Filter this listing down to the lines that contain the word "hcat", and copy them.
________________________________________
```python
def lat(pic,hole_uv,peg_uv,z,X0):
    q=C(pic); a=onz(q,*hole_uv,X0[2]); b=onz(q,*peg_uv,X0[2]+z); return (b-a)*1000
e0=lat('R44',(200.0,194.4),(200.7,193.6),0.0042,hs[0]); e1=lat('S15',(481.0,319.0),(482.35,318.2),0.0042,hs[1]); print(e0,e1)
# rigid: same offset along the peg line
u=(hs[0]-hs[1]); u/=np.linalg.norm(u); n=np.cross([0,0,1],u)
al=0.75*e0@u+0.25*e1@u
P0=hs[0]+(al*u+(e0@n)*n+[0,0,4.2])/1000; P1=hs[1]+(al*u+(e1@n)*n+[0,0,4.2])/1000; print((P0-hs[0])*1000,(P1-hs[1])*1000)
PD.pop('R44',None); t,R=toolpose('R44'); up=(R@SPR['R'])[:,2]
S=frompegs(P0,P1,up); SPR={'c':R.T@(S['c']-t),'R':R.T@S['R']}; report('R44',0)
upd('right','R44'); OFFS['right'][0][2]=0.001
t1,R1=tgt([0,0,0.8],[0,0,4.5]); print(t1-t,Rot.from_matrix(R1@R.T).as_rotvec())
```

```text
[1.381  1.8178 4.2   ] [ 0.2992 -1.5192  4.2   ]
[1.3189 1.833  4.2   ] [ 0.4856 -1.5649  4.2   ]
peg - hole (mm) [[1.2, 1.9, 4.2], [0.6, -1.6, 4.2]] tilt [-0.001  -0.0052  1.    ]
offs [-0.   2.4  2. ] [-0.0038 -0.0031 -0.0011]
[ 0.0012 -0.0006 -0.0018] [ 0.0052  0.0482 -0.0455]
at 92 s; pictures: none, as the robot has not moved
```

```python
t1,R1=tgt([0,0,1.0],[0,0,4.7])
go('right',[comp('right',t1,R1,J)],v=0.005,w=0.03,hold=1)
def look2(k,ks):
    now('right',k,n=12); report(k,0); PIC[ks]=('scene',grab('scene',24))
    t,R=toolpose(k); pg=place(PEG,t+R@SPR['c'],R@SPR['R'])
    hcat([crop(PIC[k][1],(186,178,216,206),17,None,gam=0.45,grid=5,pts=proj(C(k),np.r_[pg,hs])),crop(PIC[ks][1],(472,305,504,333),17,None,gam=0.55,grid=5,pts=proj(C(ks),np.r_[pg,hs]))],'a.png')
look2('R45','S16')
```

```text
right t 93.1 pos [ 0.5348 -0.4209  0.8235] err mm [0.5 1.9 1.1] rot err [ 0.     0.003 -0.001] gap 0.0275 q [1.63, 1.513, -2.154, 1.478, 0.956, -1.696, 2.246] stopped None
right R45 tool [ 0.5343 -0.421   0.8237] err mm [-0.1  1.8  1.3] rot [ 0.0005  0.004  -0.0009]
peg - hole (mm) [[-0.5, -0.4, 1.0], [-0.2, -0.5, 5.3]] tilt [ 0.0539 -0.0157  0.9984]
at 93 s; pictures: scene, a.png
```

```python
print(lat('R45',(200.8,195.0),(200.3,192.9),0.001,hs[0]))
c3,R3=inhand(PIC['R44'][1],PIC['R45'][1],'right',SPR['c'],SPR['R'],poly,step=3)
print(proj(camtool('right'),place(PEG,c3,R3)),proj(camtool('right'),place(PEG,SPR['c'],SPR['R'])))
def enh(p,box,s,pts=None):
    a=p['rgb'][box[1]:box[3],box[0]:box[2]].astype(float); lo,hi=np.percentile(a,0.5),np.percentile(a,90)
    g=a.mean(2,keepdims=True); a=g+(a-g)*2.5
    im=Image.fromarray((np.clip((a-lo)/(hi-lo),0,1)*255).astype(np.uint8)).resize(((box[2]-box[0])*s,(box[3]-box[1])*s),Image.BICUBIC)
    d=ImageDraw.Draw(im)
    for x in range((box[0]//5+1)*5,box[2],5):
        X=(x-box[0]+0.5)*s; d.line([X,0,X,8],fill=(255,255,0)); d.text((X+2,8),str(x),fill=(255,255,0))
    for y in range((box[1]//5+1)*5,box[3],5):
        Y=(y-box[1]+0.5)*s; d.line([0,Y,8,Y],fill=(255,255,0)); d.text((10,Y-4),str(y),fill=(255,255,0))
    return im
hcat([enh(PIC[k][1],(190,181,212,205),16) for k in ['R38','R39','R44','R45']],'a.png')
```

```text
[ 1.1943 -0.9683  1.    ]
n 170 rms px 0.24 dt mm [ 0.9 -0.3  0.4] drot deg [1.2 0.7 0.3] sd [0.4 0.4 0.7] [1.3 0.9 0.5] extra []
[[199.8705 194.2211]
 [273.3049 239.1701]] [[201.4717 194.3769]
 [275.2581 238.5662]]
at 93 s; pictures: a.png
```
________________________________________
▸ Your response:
    hcat([crop(PIC[k][1],(186,178,216,206),17,None,gam=0.45,grid=5,pts=proj(C(k),np.r_[pg,hs])),crop(PIC[ks][1],(472,305,504,333),17,None,gam=0.55,grid=5,pts=proj(C(ks),np.r_[pg,hs]))],'a.png')
hcat([enh(PIC[k][1],(190,181,212,205),16) for k in ['R38','R39','R44','R45']],'a.png')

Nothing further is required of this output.